Moving Day: Plan the move for a day when you and your loved one can be fully present. Provide emotional support and reassurance throughout the process.
6. Adjusting to the New Environment
Stay Positive: Encourage a positive outlook. Highlight the benefits of assisted living, such as social activities, personal care, and the sense of community.
Engage in Activities: Help your loved one get involved in community activities and events. This can speed up the adjustment period and help them make new friends.
Set Boundaries: Set boundaries for yourself. While it can be easy to consistently check in on the assisted living, it can also only feed your own personal fear or neuroses — which then starts to affect the resident or the staff. Know when to check in and intervene, and know when to tell yourself, “they’re fine, and they’re safe and healthy.”
It can be easy to feel guilty at this point, but the important thing is to ask, “Is your loved one safe? Are they healthy? Are they supervised?” — Sometimes it’s dangerous as well to think “Are they happy?” because that may or may not be something that has anything to do with where they live right now. Some residents move in with us and become happier! Some residents move in with us and they stay exactly as unhappy as they were before — but that doesn’t have to do with us — ultimately, people are people and no service can make someone feel satisfaction with life where they refuse to find it.
In this case, don’t let their dissatisfaction become your dissatisfaction — be confident, stay positive, but then stay vigilant and perceptive, and if things aren’t adding up or you have a concern, address it.

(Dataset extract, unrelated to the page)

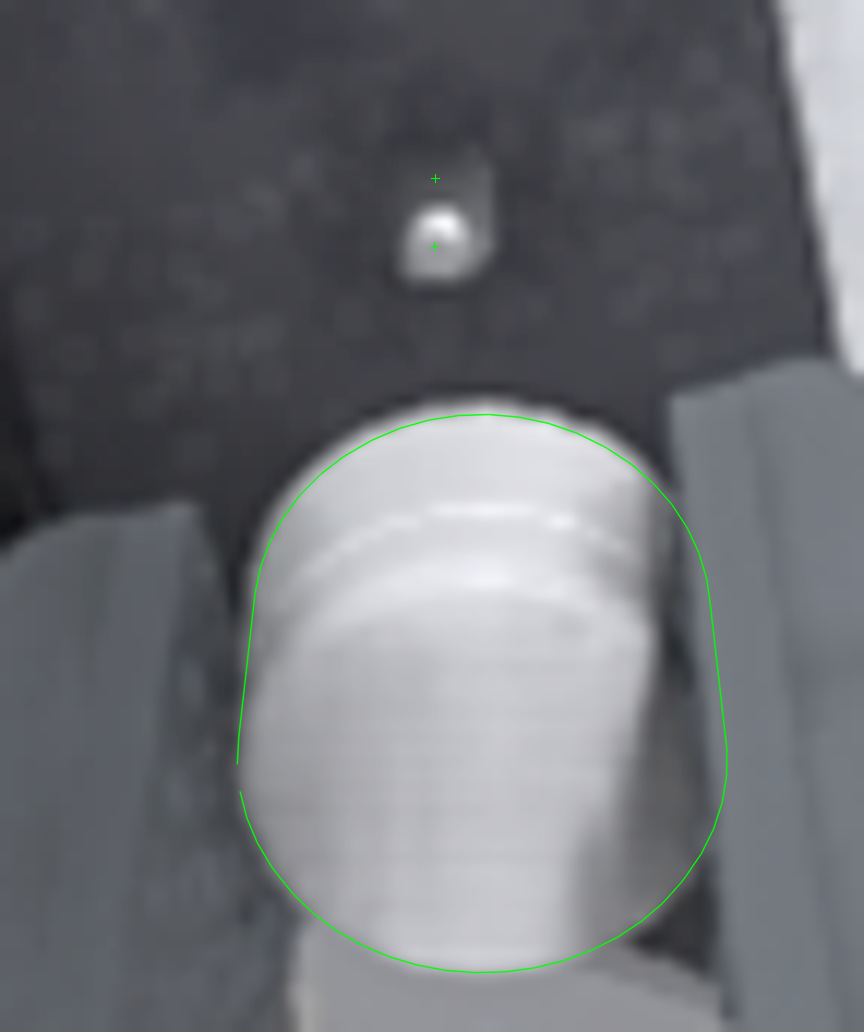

7. Ongoing Support and Communication
Regular Check-ins: Maintain open lines of communication with the assisted living staff. Regular check-ins can help address any concerns and ensure your loved one’s needs are being met. Visit if you can and make sure the staff know you. I can tell from personal experience, that the staff love being with family members who are kind and generous with their energy. And when the staff is cared for, the resident is cared for.
Monitor Well-being and Set Boundaries: Keep an eye on your loved one’s physical and emotional well-being. If you have questions, work together with the staff to ask questions and try to find a solution. And again, set boundaries for yourself and others. While in some ways this person’s care is your responsibility, you can’t personally fight age or time and you can’t do for someone what they won’t do for themselves. You can’t force someone to do physical therapy or be more social or do all the things they need to do to be in better health. The important thing is that you find a company who can partner with you in at least attempting to provide these options in an environment that’s safe, welcoming, clean, and supervised well.

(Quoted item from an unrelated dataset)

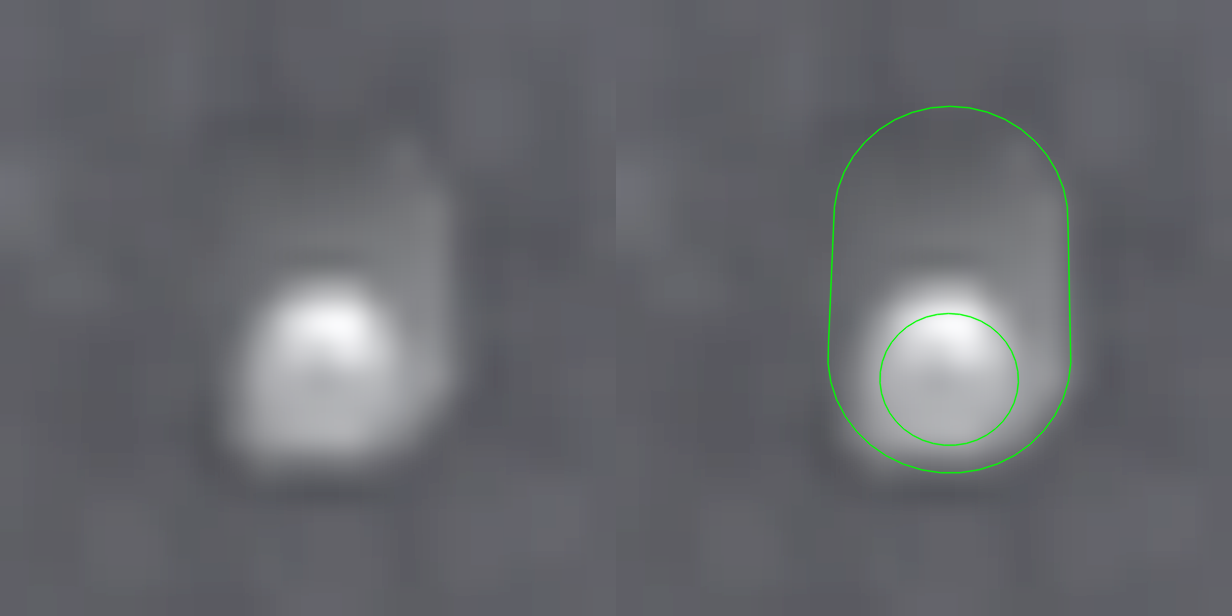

Have an Exit Strategy: It’s probably a bit ironic that I would suggest having an exit strategy at the beginning — but I do think this is a good life tip. If you’re worried, work through what you would have to do to move out. This prepares you for the worst case scenario — which is usually not as bad as you’re afraid of.
For example, in a worst case scenario — you both, resident and loved one, don’t like the space. What does it require to move out. How soon could you accommodate. Where would they stay instead. How long could they stay there. Knowing even just the short answer to a few of these things can help you remember your own personal power — that regardless of what happens you have what it takes to handle this.
Final Thoughts
Moving to assisted living is a significant life change, but with careful planning and a positive approach, it can be a smooth and successful transition. By involving your loved one in the process, organizing and downsizing thoughtfully, and providing ongoing support while remembering your personal power, you can help them embrace their new home and community with confidence and peace of mind.
Remember, the goal is to enhance their quality of life and provide a space that can give them the care, comfort, and oversight they need to function at their best possible for this stage in life.